Self-directed professional development (PD) is when teachers make decisions and take action to direct their own professional learning, exploration, and growth. There are as many ways that this can happen as there are teachers, and there can never be a one-size-fits-all approach to self-directed PD.


To help you think about the different ways you can take control of your development, Oxford’s paper on self-directed PD proposes a seven-step framework to guide teachers’ learning. Every individual and situation is different, so the framework does not prescribe a one-size-fits-all approach. Instead, it works as a tool to aide reflection and provide inspiration for those wishing to engage in self-directed PD. In this blog post, I will guide you briefly through the seven steps of the framework to help you take control of your development.


Step 1:

The process may begin with you thinking about your own circumstances and what resources or obstacles you face in starting your own PD journey. Sometimes, we have multiple demands and commitments on our time, which leaves us little scope for engaging in PD on a larger scale. Understanding what we can realistically manage given our own time and resources is an important base from which to make further decisions about what to do, when, and how.


Step 2:

The second step is to consider what you want to gain from your PD. Why do you want to engage in it and what do you hope to get out of it? For example, you might have had an experience with your learners which prompts you to explore a certain teaching method, or maybe you came across a blog which has inspired you to learn more about a specific topic, or perhaps simply you feel you want to take on a new professional challenge.

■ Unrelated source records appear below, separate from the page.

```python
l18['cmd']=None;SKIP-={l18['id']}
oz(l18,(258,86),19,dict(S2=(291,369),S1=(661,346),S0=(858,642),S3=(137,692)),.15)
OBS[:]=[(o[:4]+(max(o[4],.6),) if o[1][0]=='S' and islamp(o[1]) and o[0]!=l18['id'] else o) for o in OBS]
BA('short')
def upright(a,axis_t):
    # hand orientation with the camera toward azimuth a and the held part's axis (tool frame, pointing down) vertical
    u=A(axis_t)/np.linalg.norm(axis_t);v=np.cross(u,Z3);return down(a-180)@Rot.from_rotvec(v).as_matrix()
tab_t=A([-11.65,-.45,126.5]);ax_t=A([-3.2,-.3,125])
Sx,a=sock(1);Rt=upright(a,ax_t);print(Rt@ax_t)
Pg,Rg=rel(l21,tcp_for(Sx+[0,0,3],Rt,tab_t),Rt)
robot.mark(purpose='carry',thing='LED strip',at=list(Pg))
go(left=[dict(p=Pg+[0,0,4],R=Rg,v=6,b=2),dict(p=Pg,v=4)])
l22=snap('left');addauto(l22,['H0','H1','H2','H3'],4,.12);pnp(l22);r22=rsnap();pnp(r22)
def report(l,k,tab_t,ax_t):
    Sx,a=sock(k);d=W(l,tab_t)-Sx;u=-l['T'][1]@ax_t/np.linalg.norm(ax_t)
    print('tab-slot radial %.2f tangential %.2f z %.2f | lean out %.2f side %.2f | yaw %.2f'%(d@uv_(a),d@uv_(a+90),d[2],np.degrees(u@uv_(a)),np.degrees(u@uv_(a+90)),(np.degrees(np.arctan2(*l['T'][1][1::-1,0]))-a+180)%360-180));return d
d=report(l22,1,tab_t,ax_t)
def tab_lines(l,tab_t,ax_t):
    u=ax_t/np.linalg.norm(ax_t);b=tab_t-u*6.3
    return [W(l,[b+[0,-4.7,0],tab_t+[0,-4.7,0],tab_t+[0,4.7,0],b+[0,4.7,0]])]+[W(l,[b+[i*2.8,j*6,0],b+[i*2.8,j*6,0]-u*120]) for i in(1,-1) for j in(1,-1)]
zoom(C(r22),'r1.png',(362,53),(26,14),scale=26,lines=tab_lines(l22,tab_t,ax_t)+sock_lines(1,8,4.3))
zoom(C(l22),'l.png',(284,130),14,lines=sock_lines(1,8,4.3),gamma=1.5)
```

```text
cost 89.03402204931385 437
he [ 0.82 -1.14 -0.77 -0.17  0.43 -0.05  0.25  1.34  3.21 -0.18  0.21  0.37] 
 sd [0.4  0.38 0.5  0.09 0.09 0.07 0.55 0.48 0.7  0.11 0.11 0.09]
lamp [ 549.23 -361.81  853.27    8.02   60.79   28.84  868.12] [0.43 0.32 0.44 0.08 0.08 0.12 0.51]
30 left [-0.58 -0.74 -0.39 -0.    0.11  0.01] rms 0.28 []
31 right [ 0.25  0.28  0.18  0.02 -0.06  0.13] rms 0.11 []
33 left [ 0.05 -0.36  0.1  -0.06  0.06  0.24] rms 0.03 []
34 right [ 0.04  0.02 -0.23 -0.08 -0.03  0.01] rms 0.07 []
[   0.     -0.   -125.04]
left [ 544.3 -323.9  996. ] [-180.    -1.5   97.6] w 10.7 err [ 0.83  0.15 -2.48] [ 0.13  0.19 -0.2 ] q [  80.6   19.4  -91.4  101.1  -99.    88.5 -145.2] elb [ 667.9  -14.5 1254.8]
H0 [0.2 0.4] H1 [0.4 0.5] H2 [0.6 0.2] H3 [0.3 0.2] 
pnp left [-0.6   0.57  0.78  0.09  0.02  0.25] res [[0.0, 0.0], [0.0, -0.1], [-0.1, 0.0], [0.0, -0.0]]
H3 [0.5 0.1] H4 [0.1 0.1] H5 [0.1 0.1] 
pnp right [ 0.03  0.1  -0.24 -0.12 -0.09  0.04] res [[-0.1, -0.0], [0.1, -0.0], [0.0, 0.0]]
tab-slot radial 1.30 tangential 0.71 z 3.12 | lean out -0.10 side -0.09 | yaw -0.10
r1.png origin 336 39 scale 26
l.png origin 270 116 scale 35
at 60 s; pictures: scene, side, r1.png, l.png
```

There are many reasons for engaging in PD, and each one opens up a whole range of different possible pathways of action.


Step 3:

Once you know how much capacity you have, what resources you can draw on for support, and what you are interested in, you can then start to explore options for working more on your chosen topic or project.  PD exists in many different forms, and it is worth broadening our notions of what we recognize as PD. For example, it can involve team teaching with a colleague, reading a book, following a blog, joining an online webinar, going to a one-day workshop, researching your own learners, becoming a committee member of a teaching association, keeping a reflective journal, or studying for an additional qualification. It can be something small or big; a one-off event or longer-term commitment ; a private undertaking or a team activity – PD comes in all shapes and sizes depending on your capacity, interests, preferences, opportunities, and whatever goal you have for your PD.


Step 4:

Once you have made your choice, it is off to enjoy it! You might work on your PD alone, or you might find a colleague to accompany you, or you may even get to know someone new in the process of taking part in a PD event. While engaging in your PD, you may make adjustments focusing more on one aspect than another depending how well you feel the approach is suiting your needs. You may even choose to change PD activity completely if you feel it does not meet your expectations. The point of self-directed PD is that you make the decisions as you are the expert in your context, and nobody knows better than you what is useful, relevant, helpful, and interesting for your professional life.


Step 5:

After the PD experience, it is good to reflect on what insights it has offered you for your setting – this could be in terms of practical ideas for your classroom practice or inspiration of how to manage your professional roles and responsibilities differently. Thinking over the PD experience and its relevance for you and your context is a key step to ensure it has impact. In particular, many find it beneficial to talk about ideas and suggestions with others as an outsider perspective can offer a new lens on the familiar and help us see things in different ways.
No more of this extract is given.